Underground Adventures.. Part 1

Today I would like to talk a little about a recent photo outing me and a friend of mine took into Boston. I shot only film this day, and went through about 7 rolls before the day was out. The specific films I will be discussing in this post are Ilford HP5+, Neopan 400, and Neopan 1600. I was using my Eos-1 film body for this, with my three favorite lenses at the time, my Canon 70-200 f/4 L IS, Sigma 50mm 1.4, and my recently purchased Sigma 12-24mm wide-angle lens. I brought along some red filters with me, for use with the Canon zoom and Sigma 50, but didn’t get around to using them at all because of the already scarce light found within the subway where we did most of our shooting.

First lets talk about the HP5+. I shot this at 1600, and developed it in Ilfotec HC at 1+15 dilution for 7 1/2 minutes. This was the recommended time for push-processing it at iso 1600, as found on the Massive Dev Chart which I go by almost religiously. I have found that HP5+ pushed to 1600 yields exceptionally fine grain for the speed, and have actually never even shot it at its rated speed because of this. If I am going to shoot 400 speed black and white film, I will usually end up going with Neopan 400, XP2 or 400TX.

I shot the HP5 on my trip on the orange line, where we got off at the Chinatown station. This was one of the last rolls I shot that night, and the 1600 speed came in real handy when we headed above ground. The first 4 shots in this gallery were taken with my Sigma 50mm 1.4, and the last 4 were taken with the Canon 70-200.

Next up is the Neopan 400, which I had shot earlier in the day. I loaded this up on the way to Copley station, and after a few pictures we decided to head up to the surface for some food. We took a rather lengthy stroll over to Faneuil Hall in the sub-freezing weather, and by the time we got there we certainly needed a few stiff drinks as well.

If I remember correctly, the first and last pictures were taken with the Sigma 50, the second was with the 12-24, and the third picture was the 70-200. That is possibly the only thing I find myself complaining about when using film, not having exif data to review when going over your shots. As an interesting side-note, the last picture in this set is one of my top-10 favorite pictures I have ever taken.
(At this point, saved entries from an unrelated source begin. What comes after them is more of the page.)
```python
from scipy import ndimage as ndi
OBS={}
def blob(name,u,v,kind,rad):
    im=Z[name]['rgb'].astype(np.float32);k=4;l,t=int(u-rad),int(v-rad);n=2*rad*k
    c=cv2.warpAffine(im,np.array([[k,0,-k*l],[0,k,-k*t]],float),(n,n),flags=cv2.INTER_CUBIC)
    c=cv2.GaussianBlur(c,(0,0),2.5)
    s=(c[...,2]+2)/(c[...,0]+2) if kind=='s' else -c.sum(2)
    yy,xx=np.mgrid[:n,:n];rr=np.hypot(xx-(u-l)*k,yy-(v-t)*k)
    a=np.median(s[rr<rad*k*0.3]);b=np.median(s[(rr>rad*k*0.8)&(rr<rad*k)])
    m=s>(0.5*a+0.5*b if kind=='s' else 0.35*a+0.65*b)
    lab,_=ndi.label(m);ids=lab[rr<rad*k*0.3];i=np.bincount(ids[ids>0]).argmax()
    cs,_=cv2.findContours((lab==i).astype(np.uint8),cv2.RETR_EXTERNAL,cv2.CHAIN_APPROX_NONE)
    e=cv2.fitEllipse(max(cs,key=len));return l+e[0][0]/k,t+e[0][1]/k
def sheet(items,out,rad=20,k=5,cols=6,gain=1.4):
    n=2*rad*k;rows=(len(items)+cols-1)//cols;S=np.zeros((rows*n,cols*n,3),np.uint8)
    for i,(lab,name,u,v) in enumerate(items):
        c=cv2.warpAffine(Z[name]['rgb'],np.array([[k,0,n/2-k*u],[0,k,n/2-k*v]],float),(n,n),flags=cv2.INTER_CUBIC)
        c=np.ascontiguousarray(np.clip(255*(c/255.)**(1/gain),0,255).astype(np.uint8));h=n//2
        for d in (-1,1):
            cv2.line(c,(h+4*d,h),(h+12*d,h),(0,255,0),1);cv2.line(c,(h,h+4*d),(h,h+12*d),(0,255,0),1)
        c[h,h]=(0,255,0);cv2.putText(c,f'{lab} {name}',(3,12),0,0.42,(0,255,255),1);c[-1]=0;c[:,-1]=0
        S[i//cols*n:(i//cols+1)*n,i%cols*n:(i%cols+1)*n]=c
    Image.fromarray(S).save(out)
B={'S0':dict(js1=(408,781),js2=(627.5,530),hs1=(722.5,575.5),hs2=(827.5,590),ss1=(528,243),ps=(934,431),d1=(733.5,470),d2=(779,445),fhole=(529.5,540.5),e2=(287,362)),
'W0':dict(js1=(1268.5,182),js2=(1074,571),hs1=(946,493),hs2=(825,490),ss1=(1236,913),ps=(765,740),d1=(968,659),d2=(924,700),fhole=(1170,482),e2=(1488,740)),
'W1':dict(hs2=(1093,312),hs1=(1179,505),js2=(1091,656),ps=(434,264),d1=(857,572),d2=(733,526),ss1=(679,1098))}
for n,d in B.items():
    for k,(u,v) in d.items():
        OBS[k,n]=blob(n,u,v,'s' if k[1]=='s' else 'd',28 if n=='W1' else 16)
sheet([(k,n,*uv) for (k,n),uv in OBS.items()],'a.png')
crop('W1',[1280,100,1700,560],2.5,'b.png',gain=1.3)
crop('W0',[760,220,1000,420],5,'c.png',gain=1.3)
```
The final gallery in this article was shot on Neopan 1600, and was taken on my underground journey from Government Center to North Station. These were only 2 stops apart, but we spent a lot of time in each of the stations, as they were both very photogenic. The Government Center station actually had a roped-off area with a bunch of off-duty trains, so we took the opportunity to sneak back there and grab some cool shots. The first 3 and last 2 images were taken with the 50mm, and the other 3 were taken with the 12-24 and the 70-200 (I’ll leave it up to you to guess which ones).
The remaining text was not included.